On September 27, 2018, the FDA issued a Form 483 to Curexa, located at 3007 Ocean Heights Ave., Egg Harbor, New Jersey 08234, following inspections conducted from August 27-30, September 13, 25, and 27, 2018. The firm is identified as a producer of sterile and non-sterile prescription drugs. The report was issued to Mr. Mark Taylor, RPh, FACVP, Chief Executive Officer.

The primary observation noted was that procedures designed to prevent microbiological contamination of drug products purporting to be sterile are not established, written, or followed, specifically concerning sterile, injectable liquid dosage form preparation.
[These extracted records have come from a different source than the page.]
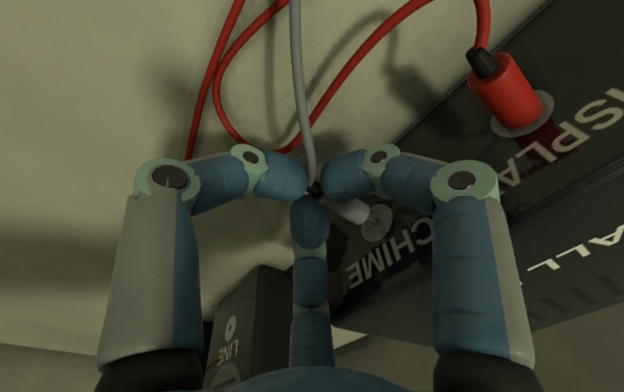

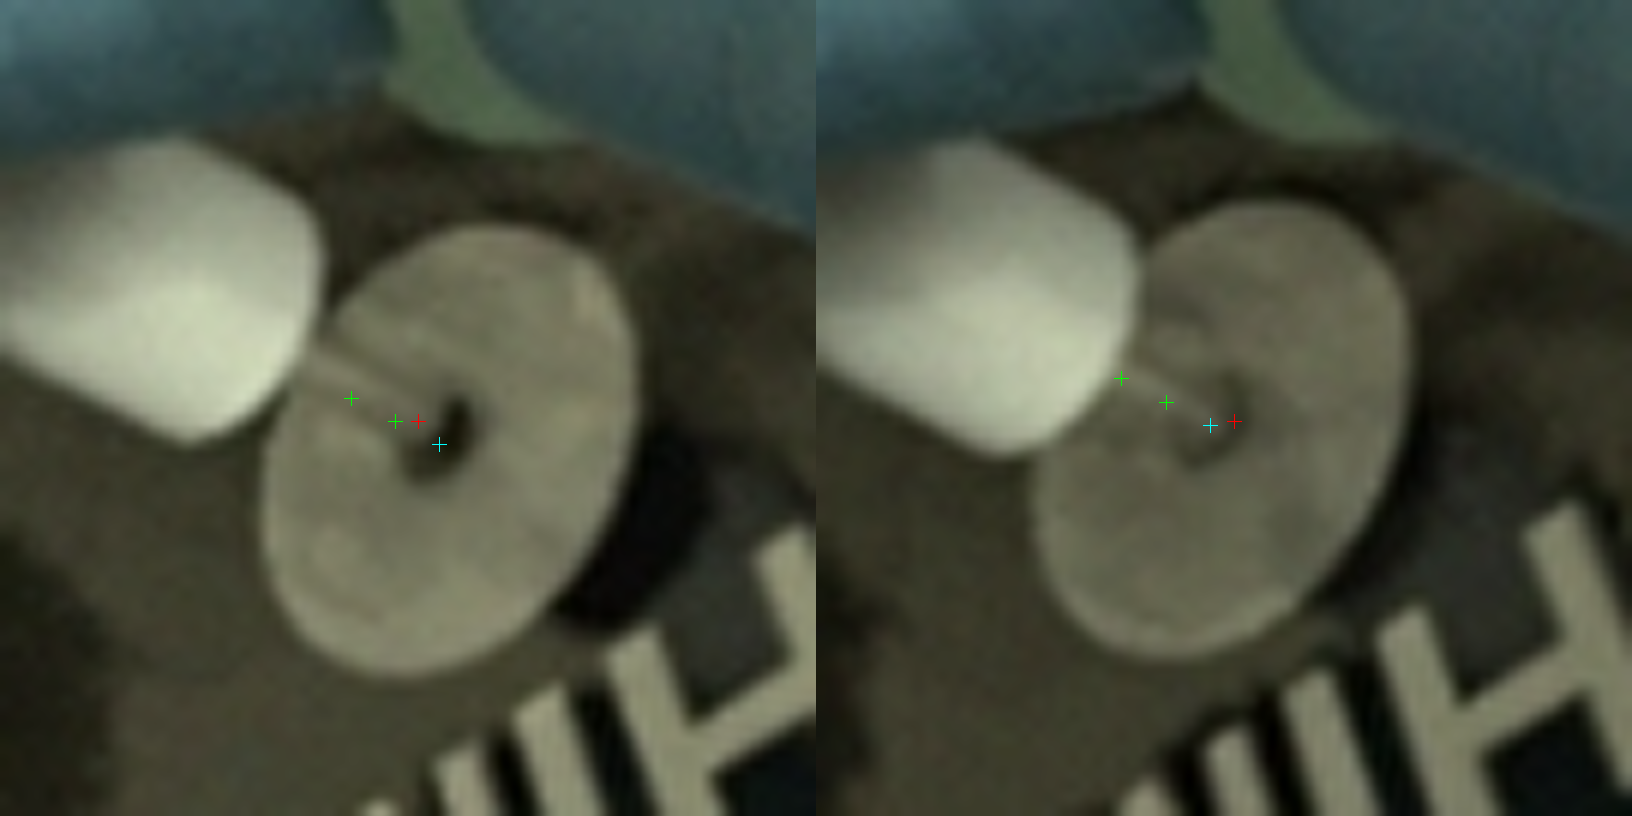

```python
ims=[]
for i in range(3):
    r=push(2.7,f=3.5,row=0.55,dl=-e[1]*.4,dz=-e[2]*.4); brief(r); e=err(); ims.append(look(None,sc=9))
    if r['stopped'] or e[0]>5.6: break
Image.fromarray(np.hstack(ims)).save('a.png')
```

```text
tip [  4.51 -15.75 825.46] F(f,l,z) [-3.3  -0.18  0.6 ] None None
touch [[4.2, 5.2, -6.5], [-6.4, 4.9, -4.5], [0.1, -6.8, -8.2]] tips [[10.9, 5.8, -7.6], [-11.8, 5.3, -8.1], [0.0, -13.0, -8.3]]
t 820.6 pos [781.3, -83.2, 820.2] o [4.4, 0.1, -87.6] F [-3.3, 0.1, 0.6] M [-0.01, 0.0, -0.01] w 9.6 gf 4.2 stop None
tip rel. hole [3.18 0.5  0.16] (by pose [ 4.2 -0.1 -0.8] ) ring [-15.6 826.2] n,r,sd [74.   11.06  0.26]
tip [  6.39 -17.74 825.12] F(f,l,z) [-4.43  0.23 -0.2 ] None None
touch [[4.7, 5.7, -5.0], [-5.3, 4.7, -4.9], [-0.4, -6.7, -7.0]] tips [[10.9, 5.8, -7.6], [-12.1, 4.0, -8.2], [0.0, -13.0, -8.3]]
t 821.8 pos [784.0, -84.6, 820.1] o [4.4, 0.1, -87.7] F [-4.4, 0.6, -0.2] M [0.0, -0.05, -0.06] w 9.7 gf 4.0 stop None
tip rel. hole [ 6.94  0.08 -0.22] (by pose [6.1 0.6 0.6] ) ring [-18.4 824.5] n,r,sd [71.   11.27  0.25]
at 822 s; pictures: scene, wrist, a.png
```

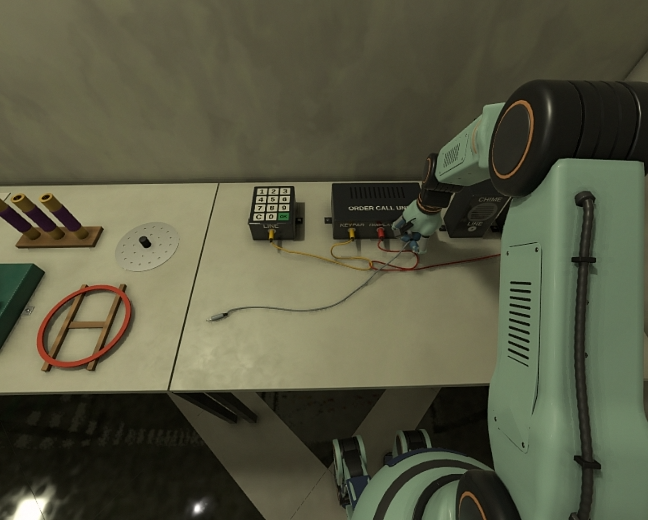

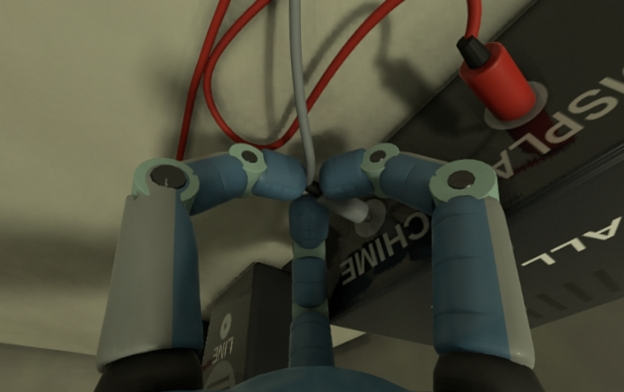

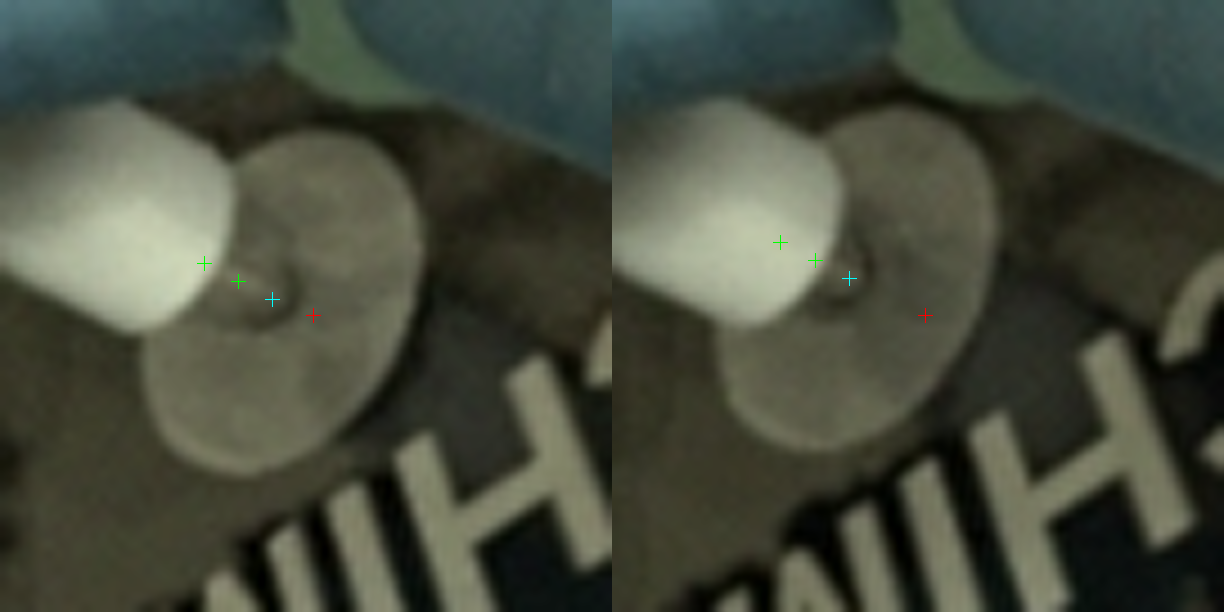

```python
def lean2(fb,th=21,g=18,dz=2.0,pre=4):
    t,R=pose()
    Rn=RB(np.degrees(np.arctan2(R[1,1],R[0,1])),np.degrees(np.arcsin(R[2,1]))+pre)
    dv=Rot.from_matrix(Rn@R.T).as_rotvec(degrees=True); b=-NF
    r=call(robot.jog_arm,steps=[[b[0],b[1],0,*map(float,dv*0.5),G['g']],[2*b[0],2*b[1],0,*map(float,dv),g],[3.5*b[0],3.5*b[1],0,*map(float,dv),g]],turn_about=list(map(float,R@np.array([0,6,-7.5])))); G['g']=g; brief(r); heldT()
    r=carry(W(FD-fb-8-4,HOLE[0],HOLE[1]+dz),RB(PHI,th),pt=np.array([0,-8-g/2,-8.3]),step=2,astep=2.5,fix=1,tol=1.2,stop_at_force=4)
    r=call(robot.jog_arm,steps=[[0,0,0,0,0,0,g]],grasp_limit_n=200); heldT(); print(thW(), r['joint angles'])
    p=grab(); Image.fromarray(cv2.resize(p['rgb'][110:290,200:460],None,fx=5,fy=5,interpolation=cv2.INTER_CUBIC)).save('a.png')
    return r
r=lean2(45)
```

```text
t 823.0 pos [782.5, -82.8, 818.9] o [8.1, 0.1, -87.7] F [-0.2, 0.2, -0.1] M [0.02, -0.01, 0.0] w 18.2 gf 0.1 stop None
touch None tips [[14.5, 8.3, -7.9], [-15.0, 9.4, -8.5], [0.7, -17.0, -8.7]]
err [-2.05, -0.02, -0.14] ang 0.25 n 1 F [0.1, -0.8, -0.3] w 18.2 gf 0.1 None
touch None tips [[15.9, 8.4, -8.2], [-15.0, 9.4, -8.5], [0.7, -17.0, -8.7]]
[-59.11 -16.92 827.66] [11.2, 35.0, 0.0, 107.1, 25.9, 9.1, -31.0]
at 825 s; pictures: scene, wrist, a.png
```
Deficiencies in cleanroom maintenance and monitoring include: * Records to demonstrate the cleanroom meets the required grade suitable for sterile filling are inadequate. * Air changes reported by the contracted service provider do not meet ISO 5 and ISO 6 standards. * Despite the use of magnehelic gauges in the sterile processing suite, no records demonstrate that differential pressure conditions suitable for ISO 5, ISO 6, and ISO 7 are maintained during sterile filling. * Environmental monitoring records lack continual sampling of non-viable particles to show that rooms/hoods classified as ISO 5, ISO 6, or ISO 7 maintain acceptable conditions for intended operations.